等到江肆回到地窖的时候,看见的是纪微澜了无生机的躺在地上。

他的心脏像是突然被一只手抓住般紧缩。

还未等他反应过来,就被人“哐”地扇了一耳光,把他的理智都打得七零八落。

“你……”又还没说出完整的一句话,江肆就又被人扇了一耳光。

在这个不大的地窖里,手掌打在脸上的声音格外明显。

“江肆,纪微澜要是死了,你知道后果。”女人一身黑色衣装,脚踩恨天高,仰着头对着他怒目而视,纤细的手上微微泛红。

应当是刚才打江肆打得用过了力。

而躺在木地板上“装死”的纪微澜,听见女人的声音之时,眉头不由得小弧度微微皱了皱。

怎么听起来也那么熟悉?

但是一瞬间纪微澜也想不起来这到底是谁的声音。

纪微澜忍不住在心底默默吐槽着:妈的,不会又是“熟人”作案吧?

她纪微澜他妈仇人这么多吗?!

认真在脑海里搜寻了一番,想到一连串的名字,纪微澜却又不得不承认。

我去,我敌人确实还挺多的。

正在纪微澜还在思绪飞飞的时候,江肆的手指突然放在了她的鼻尖,使得纪微澜不由得呼吸一紧。

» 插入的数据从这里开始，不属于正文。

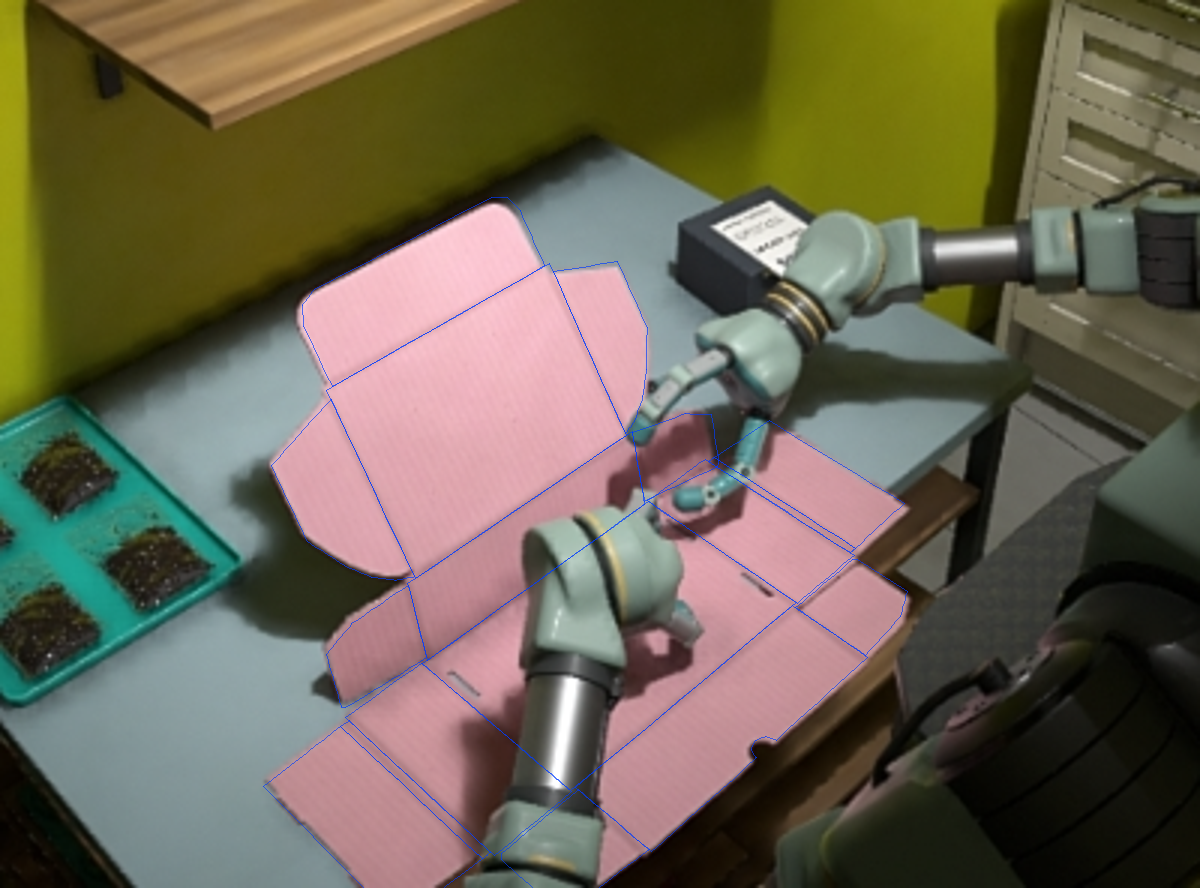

然后又摸了摸纪微澜的额头,江肆才像是松了口气般,瞥了眼站着的女人不耐烦地说道:

“你放心大小姐,她没死。而且,我答应了你她不会死,那么她就不会死。当然呢,我也舍不得她死不是吗?”

女人皱了皱眉:“那她现在怎么样?”

江肆一脸看白痴的样些许嫌弃:“拜托大小姐,我又不是医生,我怎么知道她怎么样了?”

“不过呢,确实是没死就对了。”江肆话里有些嘲讽的意味,目光灼灼看向纪微澜。

江肆简直也想扇刚才愚蠢的自己的一耳光子。

纪微澜是什么人,怎么可能会真的想不开咬舌自尽。

只怕是,这样做有什么目的罢了。

见女人欲言又止还想说些什么,江肆急忙先说道:“医生在来的路上。还有,如果你心疼她,那么劝你趁早中止我们之间的合作。”

女人这才像是回神过来,说道:“自然不会中止。”

而江肆在女人和纪微澜两边来回打量着,像是突然想到了什么好玩的东西,嘴角微微上扬,故意说道:“那我看看医生啥时候来,你跟她说说话?”

“感激不尽。”

“砰——”又关上了门。

而纪微澜的心也随着这一声关门声缓缓沉下。

她忍不住头皮发麻了起来。

现在在这个地窖里的女人,身上有一种穷途末路般逃亡者的气息。所以她心里自然是更警惕了起来,一动不动生怕自己会触动这人的某根神经,让她提起刀来真把她给砍死。

令纪微澜没有预料到的是,那个女人在她身前缓缓蹲下了身子。

女人有些偏执地,用那双已经白皙瘦如白骨精似的手,抚摸上纪微澜的脸颊上,眼眶微微泛红,眼眸里的血丝,蕴含的是无尽的疯狂与迷恋:

“纪微澜,那些男人没一个好东西。”

“只有我是爱你的。”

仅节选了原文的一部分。